At what I later learned was 9:00, I bolted up from a restless sleep. I don’t know what woke me, but I saw lights in the distance. I thought I was seeing cars moving slowly. I watched them a bit startled and then grabbed my bag and ran toward them. I yelled hello several times until I finally heard a voice say, “What’s that?” I kept calling and walking quickly. When the firefighters came into view, it was startling. They walked out of the darkness, and their headlamps illuminated five smiling faces. Captain Earl Wilson, with a smile I will never forget, gently introduced himself, explained that they were Black Rock firefighters, and were one of several rescue groups looking for me. And then, Captain Wilson said, “I’m so glad to meet you.” I almost cried. It seemed to be the most profound statement I have ever heard.

Vince Brown, one of the firefighters, explained he had dropped his walkie-talkie and they were looking for it when I appeared. They could hear me because it was quiet.

I drank bottle after bottle of water, drinking as slowly as instructed as we walked another mile out of the park to their vehicle on Overhill Road.

I suppose it was adrenalin that kept me going that night and the next day. My body revolted a day later with confusion and a constant sense of dehydration.
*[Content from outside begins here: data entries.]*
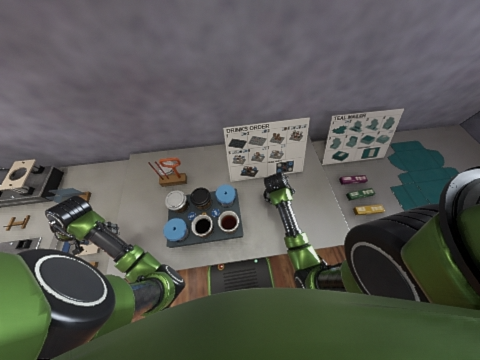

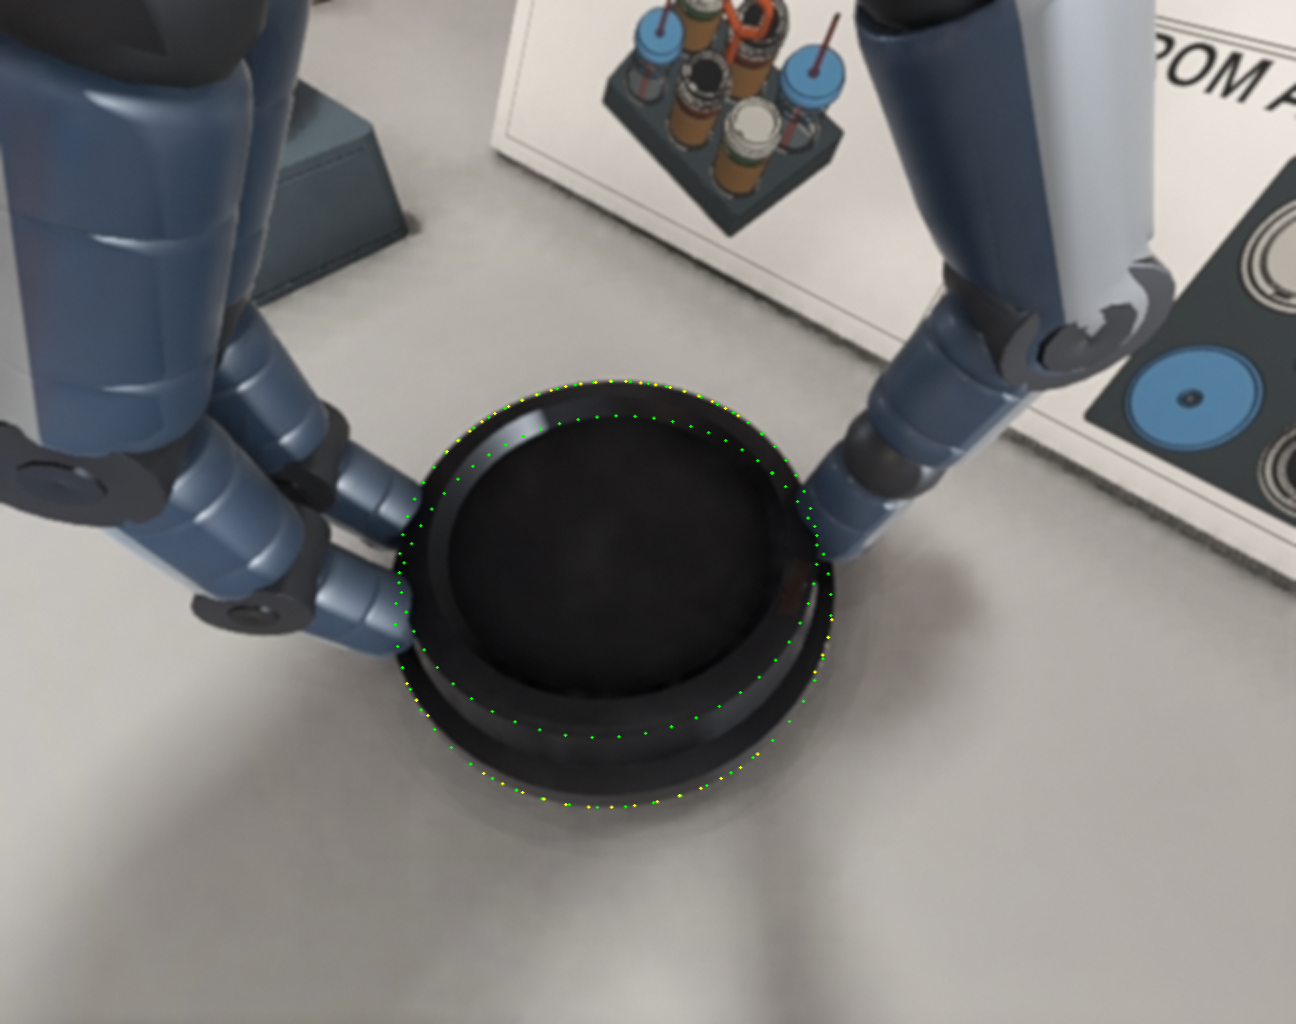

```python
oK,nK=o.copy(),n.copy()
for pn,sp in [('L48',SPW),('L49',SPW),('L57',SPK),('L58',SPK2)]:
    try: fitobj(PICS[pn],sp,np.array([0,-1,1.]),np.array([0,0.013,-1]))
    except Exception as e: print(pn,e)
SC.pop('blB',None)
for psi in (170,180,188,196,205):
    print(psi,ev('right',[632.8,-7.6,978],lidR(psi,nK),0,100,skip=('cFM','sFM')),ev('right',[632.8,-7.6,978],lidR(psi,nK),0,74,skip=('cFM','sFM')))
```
I still wake from restless dreams and reach for water. My doctor said that it could take up to three weeks to heal from dehydration and possible heat stroke.
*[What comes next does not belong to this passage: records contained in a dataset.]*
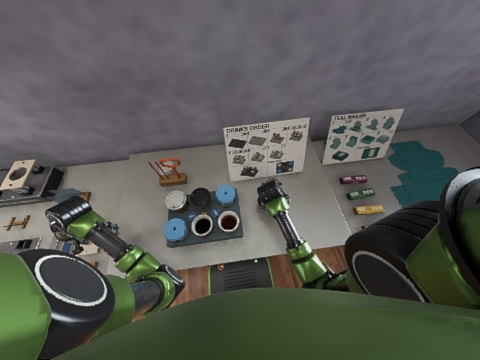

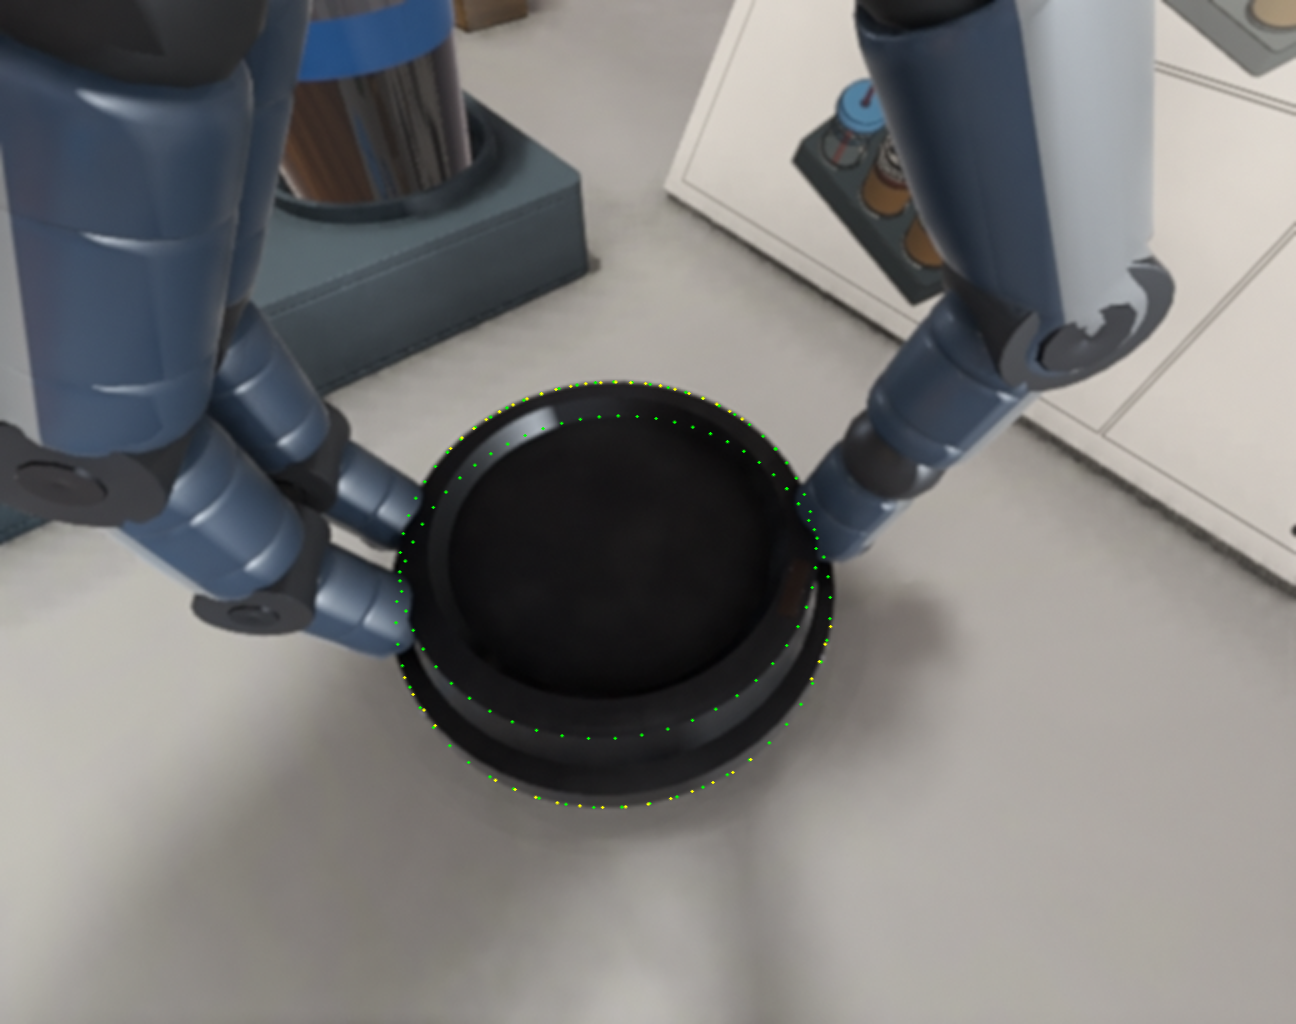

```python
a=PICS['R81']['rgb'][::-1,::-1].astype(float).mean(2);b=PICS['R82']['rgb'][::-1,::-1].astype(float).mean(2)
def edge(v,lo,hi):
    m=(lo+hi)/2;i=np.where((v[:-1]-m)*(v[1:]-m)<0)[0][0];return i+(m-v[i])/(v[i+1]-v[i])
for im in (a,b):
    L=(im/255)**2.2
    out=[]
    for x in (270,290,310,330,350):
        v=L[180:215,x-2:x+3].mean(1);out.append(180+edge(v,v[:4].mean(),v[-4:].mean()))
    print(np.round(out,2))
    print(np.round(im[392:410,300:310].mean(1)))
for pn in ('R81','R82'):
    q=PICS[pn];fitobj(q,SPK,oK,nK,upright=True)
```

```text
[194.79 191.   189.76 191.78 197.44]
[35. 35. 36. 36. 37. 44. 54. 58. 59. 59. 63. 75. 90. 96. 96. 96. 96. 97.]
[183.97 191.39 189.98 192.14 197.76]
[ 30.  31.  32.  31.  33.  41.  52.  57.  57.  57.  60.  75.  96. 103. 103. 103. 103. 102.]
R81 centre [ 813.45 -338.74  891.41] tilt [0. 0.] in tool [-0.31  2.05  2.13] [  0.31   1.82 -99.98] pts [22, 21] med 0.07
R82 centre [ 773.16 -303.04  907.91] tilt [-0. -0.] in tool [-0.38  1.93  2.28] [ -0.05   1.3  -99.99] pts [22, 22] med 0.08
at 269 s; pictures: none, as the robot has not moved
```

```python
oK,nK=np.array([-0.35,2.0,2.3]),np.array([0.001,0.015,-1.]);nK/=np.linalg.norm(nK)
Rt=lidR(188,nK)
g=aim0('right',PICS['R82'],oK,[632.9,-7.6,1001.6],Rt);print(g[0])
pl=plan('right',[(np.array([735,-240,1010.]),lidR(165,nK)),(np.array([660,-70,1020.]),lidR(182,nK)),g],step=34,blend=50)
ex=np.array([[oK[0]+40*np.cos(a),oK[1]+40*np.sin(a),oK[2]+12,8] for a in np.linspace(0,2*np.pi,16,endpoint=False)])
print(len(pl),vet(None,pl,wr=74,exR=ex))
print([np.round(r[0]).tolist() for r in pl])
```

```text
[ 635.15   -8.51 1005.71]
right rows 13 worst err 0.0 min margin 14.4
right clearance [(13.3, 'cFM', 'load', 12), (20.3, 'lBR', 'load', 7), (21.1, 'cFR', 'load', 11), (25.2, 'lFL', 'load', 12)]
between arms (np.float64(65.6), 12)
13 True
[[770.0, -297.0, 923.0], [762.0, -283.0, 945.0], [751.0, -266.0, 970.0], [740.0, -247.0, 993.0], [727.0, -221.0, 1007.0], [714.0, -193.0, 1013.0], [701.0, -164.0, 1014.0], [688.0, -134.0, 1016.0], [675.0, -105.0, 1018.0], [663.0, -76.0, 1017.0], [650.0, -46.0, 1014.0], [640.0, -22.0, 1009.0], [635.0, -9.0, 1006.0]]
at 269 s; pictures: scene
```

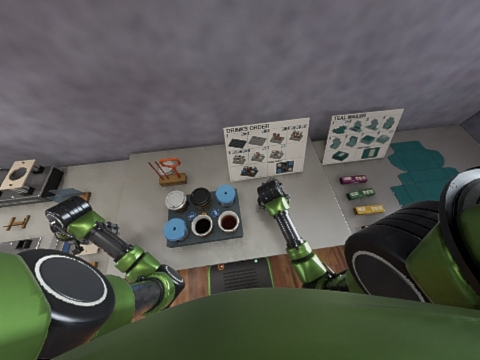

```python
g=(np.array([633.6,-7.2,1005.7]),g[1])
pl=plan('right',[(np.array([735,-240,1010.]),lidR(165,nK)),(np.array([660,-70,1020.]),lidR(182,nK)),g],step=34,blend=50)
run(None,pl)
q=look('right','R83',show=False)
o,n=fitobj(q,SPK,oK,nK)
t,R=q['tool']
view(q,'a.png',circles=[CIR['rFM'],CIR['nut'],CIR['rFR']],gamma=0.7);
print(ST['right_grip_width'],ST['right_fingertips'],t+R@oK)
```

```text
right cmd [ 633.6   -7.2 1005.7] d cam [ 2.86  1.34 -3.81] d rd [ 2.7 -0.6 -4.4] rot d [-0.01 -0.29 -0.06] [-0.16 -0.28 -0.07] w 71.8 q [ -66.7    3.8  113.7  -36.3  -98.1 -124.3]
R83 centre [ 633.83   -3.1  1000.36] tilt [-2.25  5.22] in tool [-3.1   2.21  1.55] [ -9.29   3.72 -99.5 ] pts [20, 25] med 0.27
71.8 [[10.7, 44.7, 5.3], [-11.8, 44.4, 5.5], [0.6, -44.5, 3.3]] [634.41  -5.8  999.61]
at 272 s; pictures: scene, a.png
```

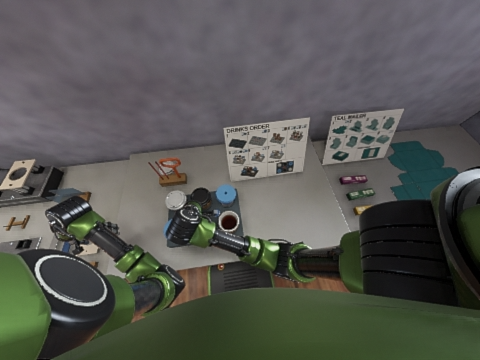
There is a lot to be learned from this experience. Go with someone if you can or let someone know where you are going. Have a carefully marked out course. Bring more water than you think you need and a bar for food. Have a hat, a mirror, or orange fabric to flash if in trouble. Be prepared and never underestimate the size or complexity of this park. If you do get in trouble, don’t be afraid to reach out for help. Purchasing a tracker can be helpful and have someone on alert if you don’t come home at a specific time.

In reflection, I had a network of rangers, friends, and volunteers who were ready to help. The Park Rangers advised my friends not to go into the park themselves. It is better to have trained personal and not end up with multiple searches and rescues.

I am incredibly grateful to Joshua Tree National Park. Everyone is trained and focused on the visitor’s safety and well-being. When the Rangers, firefighters, and emergency units are extended to their limits, well-trained volunteers and canine rescue team step-up. They would have sent in a heat-sensing drone and additional groups if they had not found me that night. I can never repay my gratitude.

Thank you, Superintendent David Smith.

https://www.nps.gov/subjects/healthandsafety/before-the-trip.htm

One thought on “LOST IN THE PARK: A CAUTIONARY TALE”

  1. Thank you so much for sharing your story. So many people do not realize how easy it is to get lost in Joshua Tree National Park, and how dangerous getting lost can be. A hiker can hike five minutes away from the great crowds that visit the park, become disoriented and then lost. Even on short hikes, hikers, even seasoned ones, should assume that the possibility exists that they may become lost and prepare for this just in case. I’m relieved that you had an outcome that gave you the opportunity to share your story. Some people, unfortunately, do not. So all the more important that you have shared your story!